Laws are purely a technicality. Especially with the US lobbying situation being the way it is, I don't think it's reasonable for anyone to expect that some bad thing heavily incentivised for won't happen just because it's not allowed now.
Well the companies don't need your DNA to decline you health insurance. If that condition appears and you go to the doctor to get it treated, the companies will cover it your first year but then raise your rates so high that you will be forced to find other companies.
DNA is an anti-secret in the same way that digital rights management schemes are an anti-secret. DRM schemes only work through legal support; and in my opinion, legally protecting the secrecy of DNA is much more sensible (from a human pow, rather than from an economic growth pow) than legally protecting the secrets behind DRMs. People can be actively harmed, can be discriminated laboraly for example, if their DNA is public, as opposed to being devoid of some imaginary profits.
You might leave DNA everywhere but that does not tie it back to your identity. The secret is who's DNA it is, not the DNA itself. And that's the secret you pay to give to 23andMe when you sign up. Anywhere you leave your DNA can now be tied back to you. Even if you sign up with a fake identity (which is hard since you have to give them a credit card) 23andMe can find the DNA's relatives that are in their database and that can easily lead back to you.
> I stopped thinking of my DNA as a secret when I realized how impossible it is to keep other people from having access to it.
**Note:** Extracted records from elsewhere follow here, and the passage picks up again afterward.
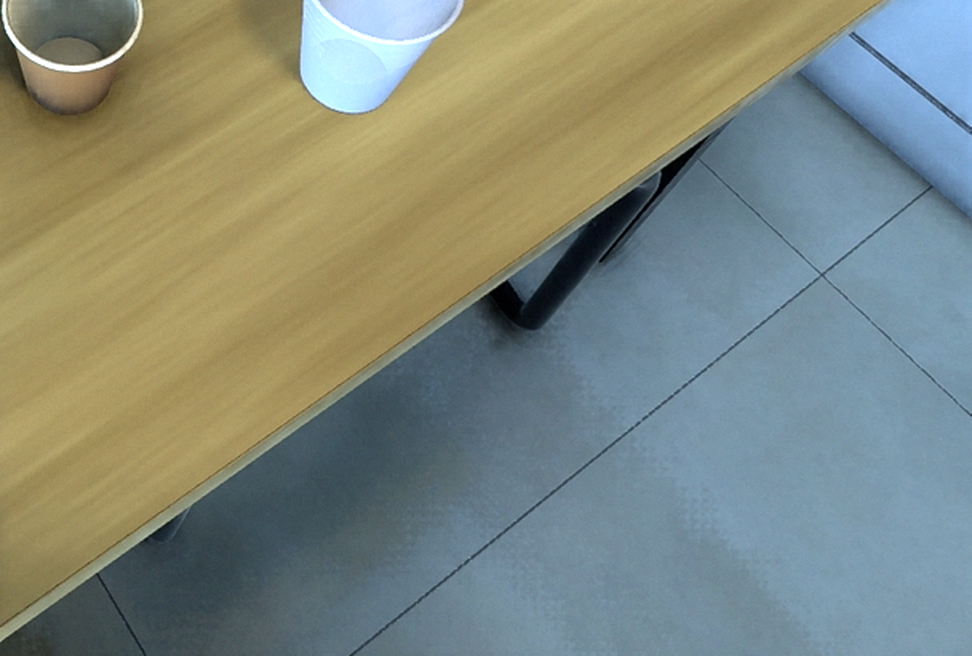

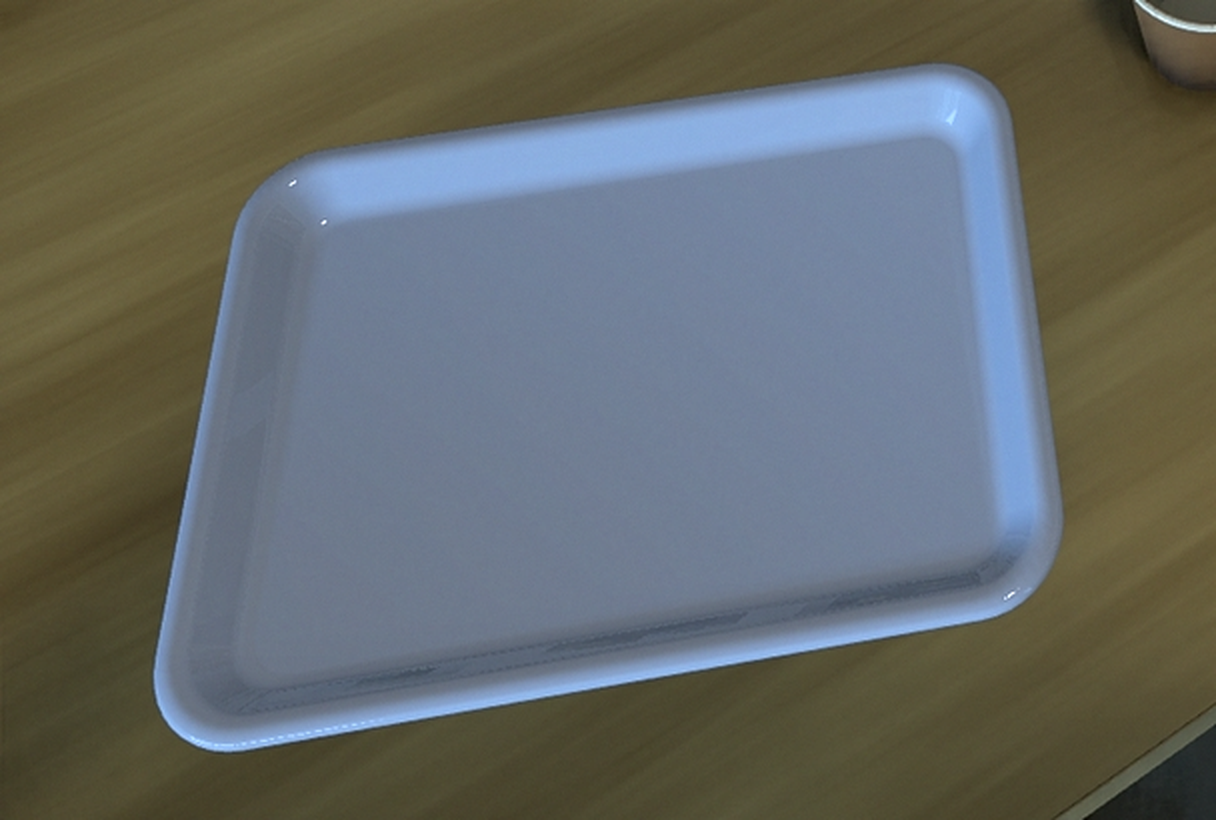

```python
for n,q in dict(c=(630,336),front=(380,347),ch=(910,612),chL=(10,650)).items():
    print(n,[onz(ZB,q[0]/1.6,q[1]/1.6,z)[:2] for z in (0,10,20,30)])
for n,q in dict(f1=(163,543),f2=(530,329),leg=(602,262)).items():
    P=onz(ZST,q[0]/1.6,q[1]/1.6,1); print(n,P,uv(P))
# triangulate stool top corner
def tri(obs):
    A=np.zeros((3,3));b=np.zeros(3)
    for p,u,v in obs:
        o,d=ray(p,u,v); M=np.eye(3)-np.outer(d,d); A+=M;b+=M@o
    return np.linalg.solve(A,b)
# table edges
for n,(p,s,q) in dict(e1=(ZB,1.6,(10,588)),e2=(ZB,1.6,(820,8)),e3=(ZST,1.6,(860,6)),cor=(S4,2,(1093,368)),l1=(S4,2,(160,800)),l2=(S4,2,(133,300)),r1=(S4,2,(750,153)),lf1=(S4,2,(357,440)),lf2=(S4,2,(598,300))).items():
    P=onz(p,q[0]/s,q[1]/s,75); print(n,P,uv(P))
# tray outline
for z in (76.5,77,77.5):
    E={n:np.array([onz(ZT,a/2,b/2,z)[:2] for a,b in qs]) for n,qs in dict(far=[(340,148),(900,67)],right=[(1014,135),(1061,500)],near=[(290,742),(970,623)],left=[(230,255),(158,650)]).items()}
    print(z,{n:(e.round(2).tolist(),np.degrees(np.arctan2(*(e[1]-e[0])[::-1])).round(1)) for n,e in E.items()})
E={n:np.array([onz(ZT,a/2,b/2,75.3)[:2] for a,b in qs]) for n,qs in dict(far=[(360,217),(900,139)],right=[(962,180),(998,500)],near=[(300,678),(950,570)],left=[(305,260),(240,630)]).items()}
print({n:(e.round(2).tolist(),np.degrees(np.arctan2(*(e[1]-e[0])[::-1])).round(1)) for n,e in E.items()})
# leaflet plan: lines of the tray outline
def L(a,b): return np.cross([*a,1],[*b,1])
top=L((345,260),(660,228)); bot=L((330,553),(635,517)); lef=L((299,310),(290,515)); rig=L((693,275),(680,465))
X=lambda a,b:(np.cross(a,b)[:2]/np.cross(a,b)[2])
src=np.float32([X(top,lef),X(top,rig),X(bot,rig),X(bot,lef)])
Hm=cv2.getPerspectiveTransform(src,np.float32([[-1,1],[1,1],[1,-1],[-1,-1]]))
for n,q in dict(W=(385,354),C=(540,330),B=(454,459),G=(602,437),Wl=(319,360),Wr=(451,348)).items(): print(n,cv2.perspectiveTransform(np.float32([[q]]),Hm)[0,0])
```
The idea isn't 100% security or nothing, but to make it harder for the data to be exploited.

Lots of our personal data isn't a well kept secret, but I also don't give it to any company that asks for it, unlike my shoe size.

The harder it is to exploit the data, the harder it is to do basic genetic research. There's a fundamental dilemma there. If you don't want to share your data with research organizations, so be it. But calling other people suckers for voluntarily sharing their data means you'd rather live in a world where scientific and medical advancement are stunted.

That's like called open source contributors suckers, as it gives away their labor for free and makes them more susceptible to copyright and patent litigation. Maybe so, but the world is better off for it.

I'm just saying don't share your DNA with everyone because you think it's an open secret.

Genetic research is important but pick the lab carefully.

What is your email address and phone number?
Email is in their contact link (with other stuff). Phone number is likely available with a bit of searching.